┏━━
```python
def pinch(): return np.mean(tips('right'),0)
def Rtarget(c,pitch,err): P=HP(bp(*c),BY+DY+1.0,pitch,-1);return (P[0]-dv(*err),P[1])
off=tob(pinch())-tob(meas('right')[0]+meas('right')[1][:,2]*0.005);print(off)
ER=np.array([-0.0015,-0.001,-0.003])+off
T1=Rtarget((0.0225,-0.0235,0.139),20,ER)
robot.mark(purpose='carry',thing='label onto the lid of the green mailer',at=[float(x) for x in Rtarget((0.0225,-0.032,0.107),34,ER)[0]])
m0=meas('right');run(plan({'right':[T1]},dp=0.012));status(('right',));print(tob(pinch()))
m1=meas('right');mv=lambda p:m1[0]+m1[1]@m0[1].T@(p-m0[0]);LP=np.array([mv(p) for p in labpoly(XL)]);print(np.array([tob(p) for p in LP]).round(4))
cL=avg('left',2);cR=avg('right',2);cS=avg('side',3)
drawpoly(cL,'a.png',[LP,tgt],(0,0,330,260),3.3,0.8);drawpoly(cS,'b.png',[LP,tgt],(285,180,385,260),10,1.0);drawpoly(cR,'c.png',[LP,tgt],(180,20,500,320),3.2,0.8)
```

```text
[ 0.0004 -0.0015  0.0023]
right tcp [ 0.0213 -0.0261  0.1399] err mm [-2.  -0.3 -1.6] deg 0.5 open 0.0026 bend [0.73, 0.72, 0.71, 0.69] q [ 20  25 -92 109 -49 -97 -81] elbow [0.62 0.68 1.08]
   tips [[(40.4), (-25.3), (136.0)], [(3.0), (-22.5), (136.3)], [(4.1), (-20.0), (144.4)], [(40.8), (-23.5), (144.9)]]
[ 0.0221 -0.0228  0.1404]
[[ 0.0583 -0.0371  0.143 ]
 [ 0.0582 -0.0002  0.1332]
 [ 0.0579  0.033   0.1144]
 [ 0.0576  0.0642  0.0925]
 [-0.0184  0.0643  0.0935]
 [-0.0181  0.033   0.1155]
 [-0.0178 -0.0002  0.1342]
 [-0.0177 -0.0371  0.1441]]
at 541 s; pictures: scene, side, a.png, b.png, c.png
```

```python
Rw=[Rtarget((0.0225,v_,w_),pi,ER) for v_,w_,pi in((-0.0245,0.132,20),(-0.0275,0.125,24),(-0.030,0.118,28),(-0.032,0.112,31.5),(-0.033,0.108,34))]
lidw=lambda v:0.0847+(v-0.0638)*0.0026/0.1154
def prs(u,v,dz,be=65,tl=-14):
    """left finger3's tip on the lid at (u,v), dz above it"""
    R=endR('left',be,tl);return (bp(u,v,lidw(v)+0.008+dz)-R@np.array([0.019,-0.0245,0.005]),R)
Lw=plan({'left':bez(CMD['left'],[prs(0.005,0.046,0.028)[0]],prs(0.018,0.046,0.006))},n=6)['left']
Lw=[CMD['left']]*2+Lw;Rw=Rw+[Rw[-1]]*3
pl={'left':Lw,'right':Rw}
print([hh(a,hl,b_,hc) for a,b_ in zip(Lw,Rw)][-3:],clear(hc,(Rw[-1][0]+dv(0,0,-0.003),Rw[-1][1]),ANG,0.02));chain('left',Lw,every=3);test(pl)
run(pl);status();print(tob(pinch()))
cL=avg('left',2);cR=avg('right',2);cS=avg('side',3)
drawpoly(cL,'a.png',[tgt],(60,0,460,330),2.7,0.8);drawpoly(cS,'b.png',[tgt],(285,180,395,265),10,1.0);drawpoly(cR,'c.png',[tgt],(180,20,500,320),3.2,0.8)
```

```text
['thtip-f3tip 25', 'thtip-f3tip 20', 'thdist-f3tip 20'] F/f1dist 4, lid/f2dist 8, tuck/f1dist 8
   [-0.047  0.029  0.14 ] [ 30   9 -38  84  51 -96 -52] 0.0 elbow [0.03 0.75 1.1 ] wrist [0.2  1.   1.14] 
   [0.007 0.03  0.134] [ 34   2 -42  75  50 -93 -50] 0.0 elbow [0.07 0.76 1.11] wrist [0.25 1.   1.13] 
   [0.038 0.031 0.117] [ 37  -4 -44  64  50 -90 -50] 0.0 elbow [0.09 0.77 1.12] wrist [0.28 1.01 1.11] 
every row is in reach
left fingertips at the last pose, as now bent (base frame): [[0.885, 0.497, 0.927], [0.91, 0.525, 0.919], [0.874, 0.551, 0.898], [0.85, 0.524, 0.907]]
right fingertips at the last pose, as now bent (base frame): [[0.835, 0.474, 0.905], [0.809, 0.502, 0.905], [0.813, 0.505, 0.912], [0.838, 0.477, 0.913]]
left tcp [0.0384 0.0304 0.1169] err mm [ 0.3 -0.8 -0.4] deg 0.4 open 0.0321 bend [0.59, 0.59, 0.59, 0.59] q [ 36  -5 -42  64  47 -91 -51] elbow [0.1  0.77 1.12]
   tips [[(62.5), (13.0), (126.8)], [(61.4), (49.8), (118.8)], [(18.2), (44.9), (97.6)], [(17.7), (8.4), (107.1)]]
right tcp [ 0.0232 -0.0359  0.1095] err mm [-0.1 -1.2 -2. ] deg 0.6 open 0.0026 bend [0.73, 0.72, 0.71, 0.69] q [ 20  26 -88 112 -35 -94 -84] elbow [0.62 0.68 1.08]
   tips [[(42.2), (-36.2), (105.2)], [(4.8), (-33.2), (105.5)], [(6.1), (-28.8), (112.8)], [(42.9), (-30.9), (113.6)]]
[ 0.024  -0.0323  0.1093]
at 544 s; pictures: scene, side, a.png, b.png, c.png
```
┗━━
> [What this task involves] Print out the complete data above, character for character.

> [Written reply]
```python
def pinch(): return np.mean(tips('right'),0)
def Rtarget(c,pitch,err): P=HP(bp(*c),BY+DY+1.0,pitch,-1);return (P[0]-dv(*err),P[1])
off=tob(pinch())-tob(meas('right')[0]+meas('right')[1][:,2]*0.005);print(off)
ER=np.array([-0.0015,-0.001,-0.003])+off
T1=Rtarget((0.0225,-0.0235,0.139),20,ER)
robot.mark(purpose='carry',thing='label onto the lid of the green mailer',at=[float(x) for x in Rtarget((0.0225,-0.032,0.107),34,ER)[0]])
m0=meas('right');run(plan({'right':[T1]},dp=0.012));status(('right',));print(tob(pinch()))
m1=meas('right');mv=lambda p:m1[0]+m1[1]@m0[1].T@(p-m0[0]);LP=np.array([mv(p) for p in labpoly(XL)]);print(np.array([tob(p) for p in LP]).round(4))
cL=avg('left',2);cR=avg('right',2);cS=avg('side',3)
drawpoly(cL,'a.png',[LP,tgt],(0,0,330,260),3.3,0.8);drawpoly(cS,'b.png',[LP,tgt],(285,180,385,260),10,1.0);drawpoly(cR,'c.png',[LP,tgt],(180,20,500,320),3.2,0.8)
```

```text
[ 0.0004 -0.0015  0.0023]
right tcp [ 0.0213 -0.0261  0.1399] err mm [-2.  -0.3 -1.6] deg 0.5 open 0.0026 bend [0.73, 0.72, 0.71, 0.69] q [ 20  25 -92 109 -49 -97 -81] elbow [0.62 0.68 1.08]
   tips [[(40.4), (-25.3), (136.0)], [(3.0), (-22.5), (136.3)], [(4.1), (-20.0), (144.4)], [(40.8), (-23.5), (144.9)]]
[ 0.0221 -0.0228  0.1404]
[[ 0.0583 -0.0371  0.143 ]
 [ 0.0582 -0.0002  0.1332]
 [ 0.0579  0.033   0.1144]
 [ 0.0576  0.0642  0.0925]
 [-0.0184  0.0643  0.0935]
 [-0.0181  0.033   0.1155]
 [-0.0178 -0.0002  0.1342]
 [-0.0177 -0.0371  0.1441]]
at 541 s; pictures: scene, side, a.png, b.png, c.png
```

```python
Rw=[Rtarget((0.0225,v_,w_),pi,ER) for v_,w_,pi in((-0.0245,0.132,20),(-0.0275,0.125,24),(-0.030,0.118,28),(-0.032,0.112,31.5),(-0.033,0.108,34))]
lidw=lambda v:0.0847+(v-0.0638)*0.0026/0.1154
def prs(u,v,dz,be=65,tl=-14):
    """left finger3's tip on the lid at (u,v), dz above it"""
    R=endR('left',be,tl);return (bp(u,v,lidw(v)+0.008+dz)-R@np.array([0.019,-0.0245,0.005]),R)
Lw=plan({'left':bez(CMD['left'],[prs(0.005,0.046,0.028)[0]],prs(0.018,0.046,0.006))},n=6)['left']
Lw=[CMD['left']]*2+Lw;Rw=Rw+[Rw[-1]]*3
pl={'left':Lw,'right':Rw}
print([hh(a,hl,b_,hc) for a,b_ in zip(Lw,Rw)][-3:],clear(hc,(Rw[-1][0]+dv(0,0,-0.003),Rw[-1][1]),ANG,0.02));chain('left',Lw,every=3);test(pl)
run(pl);status();print(tob(pinch()))
cL=avg('left',2);cR=avg('right',2);cS=avg('side',3)
drawpoly(cL,'a.png',[tgt],(60,0,460,330),2.7,0.8);drawpoly(cS,'b.png',[tgt],(285,180,395,265),10,1.0);drawpoly(cR,'c.png',[tgt],(180,20,500,320),3.2,0.8)
```

```text
['thtip-f3tip 25', 'thtip-f3tip 20', 'thdist-f3tip 20'] F/f1dist 4, lid/f2dist 8, tuck/f1dist 8
   [-0.047  0.029  0.14 ] [ 30   9 -38  84  51 -96 -52] 0.0 elbow [0.03 0.75 1.1 ] wrist [0.2  1.   1.14] 
   [0.007 0.03  0.134] [ 34   2 -42  75  50 -93 -50] 0.0 elbow [0.07 0.76 1.11] wrist [0.25 1.   1.13] 
   [0.038 0.031 0.117] [ 37  -4 -44  64  50 -90 -50] 0.0 elbow [0.09 0.77 1.12] wrist [0.28 1.01 1.11] 
every row is in reach
left fingertips at the last pose, as now bent (base frame): [[0.885, 0.497, 0.927], [0.91, 0.525, 0.919], [0.874, 0.551, 0.898], [0.85, 0.524, 0.907]]
right fingertips at the last pose, as now bent (base frame): [[0.835, 0.474, 0.905], [0.809, 0.502, 0.905], [0.813, 0.505, 0.912], [0.838, 0.477, 0.913]]
left tcp [0.0384 0.0304 0.1169] err mm [ 0.3 -0.8 -0.4] deg 0.4 open 0.0321 bend [0.59, 0.59, 0.59, 0.59] q [ 36  -5 -42  64  47 -91 -51] elbow [0.1  0.77 1.12]
   tips [[(62.5), (13.0), (126.8)], [(61.4), (49.8), (118.8)], [(18.2), (44.9), (97.6)], [(17.7), (8.4), (107.1)]]
right tcp [ 0.0232 -0.0359  0.1095] err mm [-0.1 -1.2 -2. ] deg 0.6 open 0.0026 bend [0.73, 0.72, 0.71, 0.69] q [ 20  26 -88 112 -35 -94 -84] elbow [0.62 0.68 1.08]
   tips [[(42.2), (-36.2), (105.2)], [(4.8), (-33.2), (105.5)], [(6.1), (-28.8), (112.8)], [(42.9), (-30.9), (113.6)]]
[ 0.024  -0.0323  0.1093]
at 544 s; pictures: scene, side, a.png, b.png, c.png
```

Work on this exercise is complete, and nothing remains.